As distinct from the older Drèents publication Oeze Volk, Roet published controversially themed pieces on subjects such as homosexuality, which was a first within the world of Drèents writing. Initially publishing only Drèents, it later adapted its policy and included work in Dutch and other languages as well. Koster was an editor of Roet for twenty years. In 2004 he published an anthology from 25 years of Roet entitled Strèupers van de taol: 25 jaor Roet (Poachers of the language: 25 years of Roet).

==Koster and the Drentse Schrieverskring==
Koster was a member of the Drentse Schrieverskring, a society of Drèents writers founded in 1953. He started to vent his opinion that the society included many members who were not interested in literature. Some members wanted to see him expelled on the basis of his writings, but under the patronage of the society's president Klaas Kleine he was appointed to the board in 1991.

When discord arose in 1992 because a number of members did not want writer and politician Lukas Koops to become president, Koster supported Koops. Citing a ban placed on himself to talk critically about members, Koster subsequently left the Schrieverskring.

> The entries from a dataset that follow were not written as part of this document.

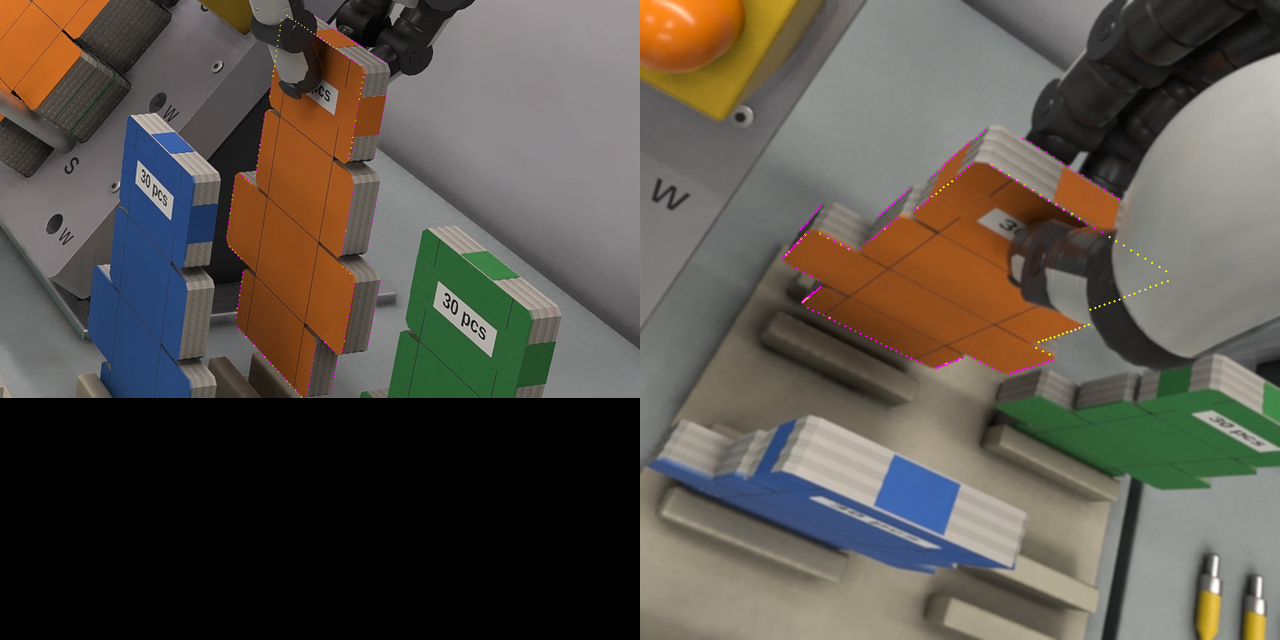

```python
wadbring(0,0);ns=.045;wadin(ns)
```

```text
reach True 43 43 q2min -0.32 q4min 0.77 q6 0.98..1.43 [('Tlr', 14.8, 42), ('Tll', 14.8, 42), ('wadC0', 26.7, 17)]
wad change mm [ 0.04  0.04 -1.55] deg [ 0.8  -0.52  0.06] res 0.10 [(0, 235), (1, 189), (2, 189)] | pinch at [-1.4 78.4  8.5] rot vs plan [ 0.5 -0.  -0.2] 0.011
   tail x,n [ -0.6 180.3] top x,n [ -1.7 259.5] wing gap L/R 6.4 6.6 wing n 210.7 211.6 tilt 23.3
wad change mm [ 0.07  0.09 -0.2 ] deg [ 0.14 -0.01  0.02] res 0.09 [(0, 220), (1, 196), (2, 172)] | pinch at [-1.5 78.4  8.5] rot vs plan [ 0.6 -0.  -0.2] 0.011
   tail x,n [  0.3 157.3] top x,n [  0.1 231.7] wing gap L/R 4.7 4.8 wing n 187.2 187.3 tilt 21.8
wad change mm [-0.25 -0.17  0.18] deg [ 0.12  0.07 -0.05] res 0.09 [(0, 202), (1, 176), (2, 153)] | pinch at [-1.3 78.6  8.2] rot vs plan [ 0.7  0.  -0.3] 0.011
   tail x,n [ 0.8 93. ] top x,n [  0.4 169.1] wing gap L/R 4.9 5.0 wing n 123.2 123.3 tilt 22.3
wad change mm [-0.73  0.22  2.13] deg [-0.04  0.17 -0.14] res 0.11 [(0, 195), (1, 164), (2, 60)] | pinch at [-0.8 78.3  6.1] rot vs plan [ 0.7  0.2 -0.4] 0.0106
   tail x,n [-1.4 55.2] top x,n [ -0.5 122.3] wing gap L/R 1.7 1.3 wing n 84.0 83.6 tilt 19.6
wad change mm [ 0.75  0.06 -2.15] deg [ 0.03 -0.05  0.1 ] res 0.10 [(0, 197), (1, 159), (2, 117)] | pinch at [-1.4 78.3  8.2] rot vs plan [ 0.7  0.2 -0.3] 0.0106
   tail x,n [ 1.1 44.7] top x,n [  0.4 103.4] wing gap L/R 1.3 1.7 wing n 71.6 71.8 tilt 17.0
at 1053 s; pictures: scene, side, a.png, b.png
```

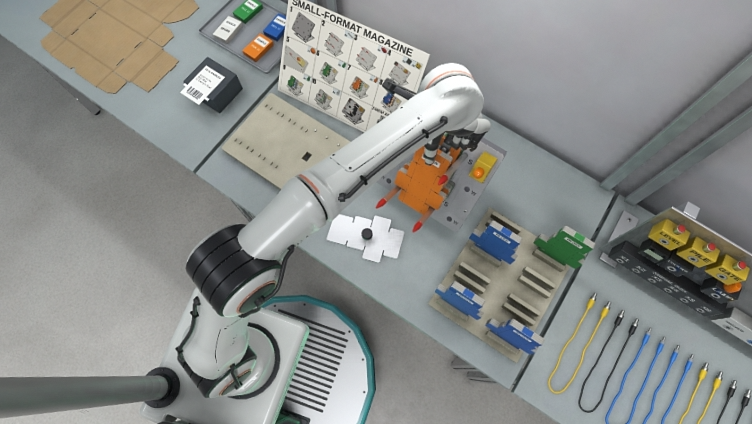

==Publications by and about Koster==
Many of Koster's short pieces, not always published under his own name, have not been collected. In 1995, Het Drentse Boek published his semi-autobiographical account Zölfportret mit sparzegelties (Self-portrait with Spar savings coupons), vignettes largely of his childhood and student life. He made the first Drèents translation of a comic, the Spike and Suzy album Het hondeparadies (The dog paradise), published in 1998. In the same year he published the Dutch-language monograph Tegen de stroom in. Het kunstenaarschap van Rudi Seidel (Against the grain. Rudi Seidel's life as an artist).

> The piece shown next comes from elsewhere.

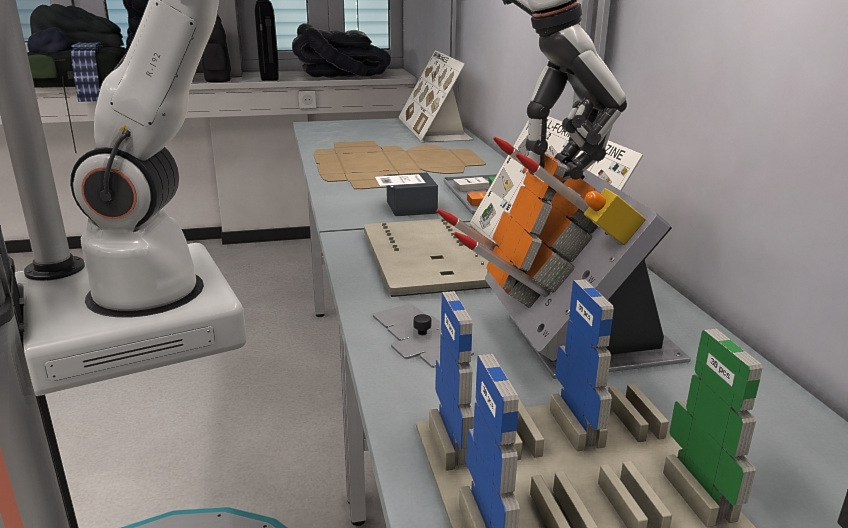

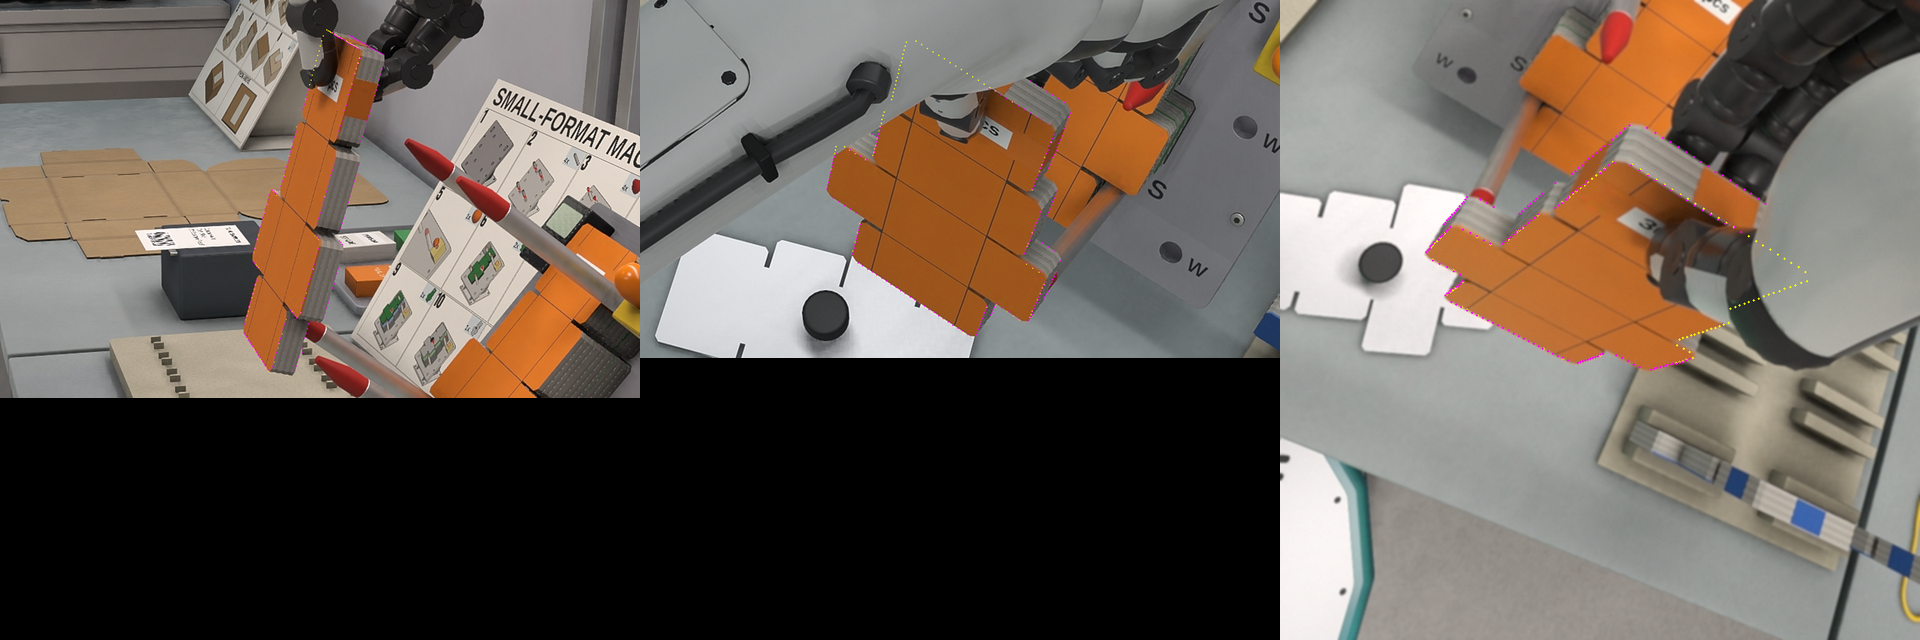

The collection Hotel an 't spoor (Hotel along the railroad) brought together Koster's poems of the preceding thirty years (Het Drentse Boek, 2010). It won the 2011 Dagblad van het Noorden regional language prize in the prose and poetry category. The volume includes his oft-quoted short poem Requiem veur een hunebed of Petrae in de vrömde, which takes an ironic swipe at Drenthe's famous megalithic hunebeds.

In 2017 Het Drentse Boek published Koster's Oostwaartsch! Grensverkennings van een Sudentendrent, a travel account written partly in Dutch and partly in Drèents. This was followed by Ik trap hum an (Het Drentse Boek, 2020), a selection of columns Koster wrote for the daily Dagblad van het Noorden under the pen name Sjarlefrans. Also in 2020 appeared Een goed stuk vleis: Drents volkstiedschrift under the pseudonymous editorship of Lodewijk van Heiden and John Harbours (Koster and Jan Harbers).

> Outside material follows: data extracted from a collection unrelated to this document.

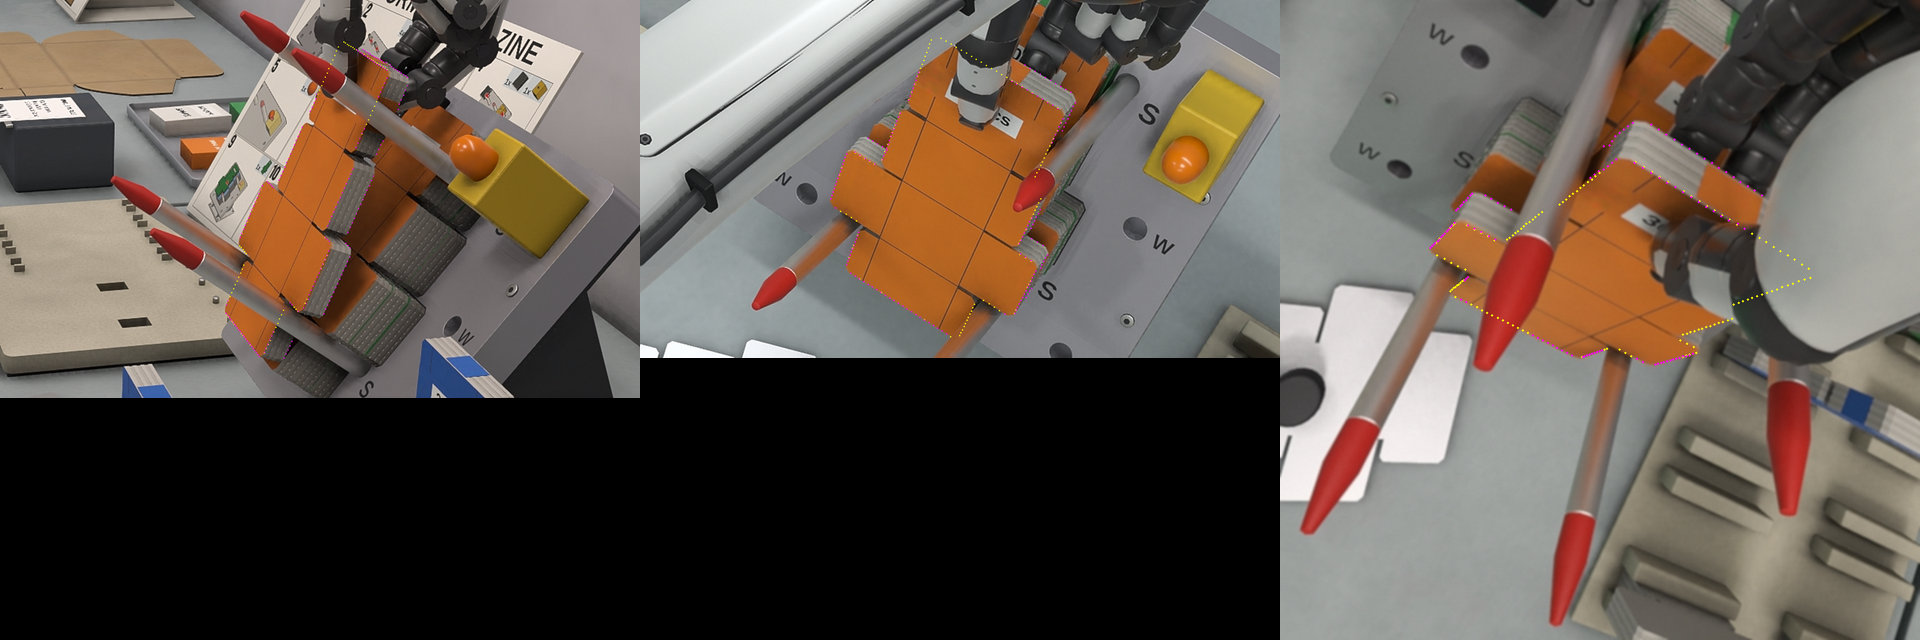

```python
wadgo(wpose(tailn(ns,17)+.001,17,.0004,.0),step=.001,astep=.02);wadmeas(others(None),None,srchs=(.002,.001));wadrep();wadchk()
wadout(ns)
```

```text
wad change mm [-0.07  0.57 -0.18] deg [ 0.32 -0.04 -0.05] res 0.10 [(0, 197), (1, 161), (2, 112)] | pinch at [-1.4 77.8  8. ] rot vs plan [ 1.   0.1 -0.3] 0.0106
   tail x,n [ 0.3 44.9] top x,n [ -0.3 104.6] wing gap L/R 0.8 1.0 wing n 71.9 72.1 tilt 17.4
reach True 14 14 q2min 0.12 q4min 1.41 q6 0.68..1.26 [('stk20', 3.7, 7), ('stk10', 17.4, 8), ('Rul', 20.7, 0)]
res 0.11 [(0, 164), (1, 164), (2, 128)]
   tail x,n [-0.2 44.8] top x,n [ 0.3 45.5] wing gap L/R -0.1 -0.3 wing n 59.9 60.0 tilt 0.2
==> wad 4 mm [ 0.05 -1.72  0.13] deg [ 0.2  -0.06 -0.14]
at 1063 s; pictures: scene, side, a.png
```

The winter 1999/2000 issue of Roet was dedicated to Koster on the occasion of his stepping down as editor in chief. In 2006, the Drèents language institute Drentse Taol (now Huus van de Taol) released a writer's portrait about him on DVD.

==Quotes==
- Writing in Drèents is and always will be a curious affair. And I like it that way. I like the offbeat. It's what gives life an interesting twist.
- I, Meine Roswinkel, was born along the Heufdvaort, some three kilometres south of the Riest, and with hindsight you could say I've remained a Peat Drent all my life. That's to say, I need space, I want to be able to name what I don't like, I don't want to be buried in some or other village on the sands where there is no private life, where you have to join in everything. I have zero obligations. I am my own boss.